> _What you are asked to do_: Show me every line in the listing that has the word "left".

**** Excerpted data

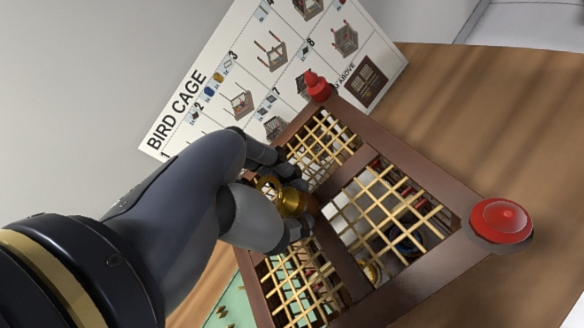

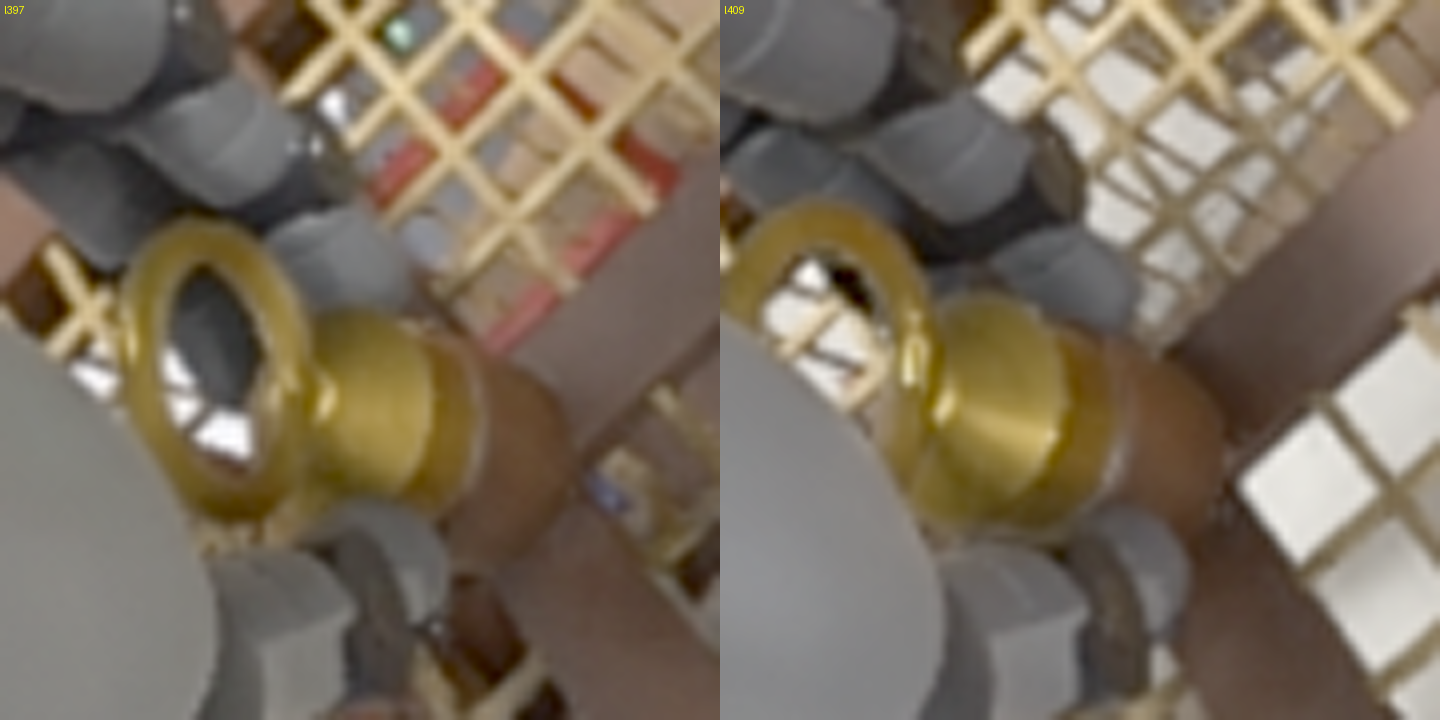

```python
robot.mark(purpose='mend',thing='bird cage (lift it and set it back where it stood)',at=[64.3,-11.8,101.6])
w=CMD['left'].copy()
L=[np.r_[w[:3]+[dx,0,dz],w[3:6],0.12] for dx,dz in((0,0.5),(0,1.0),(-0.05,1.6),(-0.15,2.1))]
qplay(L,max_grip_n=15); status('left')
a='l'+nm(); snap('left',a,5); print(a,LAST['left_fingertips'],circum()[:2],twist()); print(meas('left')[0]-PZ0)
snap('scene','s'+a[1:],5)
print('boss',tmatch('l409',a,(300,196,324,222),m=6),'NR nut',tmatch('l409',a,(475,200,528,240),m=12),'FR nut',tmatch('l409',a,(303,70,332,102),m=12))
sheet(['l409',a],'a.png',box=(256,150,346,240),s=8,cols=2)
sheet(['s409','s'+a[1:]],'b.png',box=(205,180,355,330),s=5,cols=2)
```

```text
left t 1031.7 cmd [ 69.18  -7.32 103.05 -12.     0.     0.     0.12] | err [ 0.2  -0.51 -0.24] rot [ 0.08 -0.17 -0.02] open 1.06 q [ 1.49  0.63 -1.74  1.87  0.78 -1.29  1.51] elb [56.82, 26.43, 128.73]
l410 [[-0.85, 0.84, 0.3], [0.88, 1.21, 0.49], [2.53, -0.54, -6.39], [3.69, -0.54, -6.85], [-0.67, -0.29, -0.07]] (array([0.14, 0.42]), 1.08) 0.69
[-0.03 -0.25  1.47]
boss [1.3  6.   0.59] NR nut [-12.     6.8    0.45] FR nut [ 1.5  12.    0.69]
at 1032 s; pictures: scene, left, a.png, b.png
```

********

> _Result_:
w=CMD['left'].copy()
qplay(L,max_grip_n=15); status('left')
a='l'+nm(); snap('left',a,5); print(a,LAST['left_fingertips'],circum()[:2],twist()); print(meas('left')[0]-PZ0)
left t 1031.7 cmd [ 69.18  -7.32 103.05 -12.     0.     0.     0.12] | err [ 0.2  -0.51 -0.24] rot [ 0.08 -0.17 -0.02] open 1.06 q [ 1.49  0.63 -1.74  1.87  0.78 -1.29  1.51] elb [56.82, 26.43, 128.73]
at 1032 s; pictures: scene, left, a.png, b.png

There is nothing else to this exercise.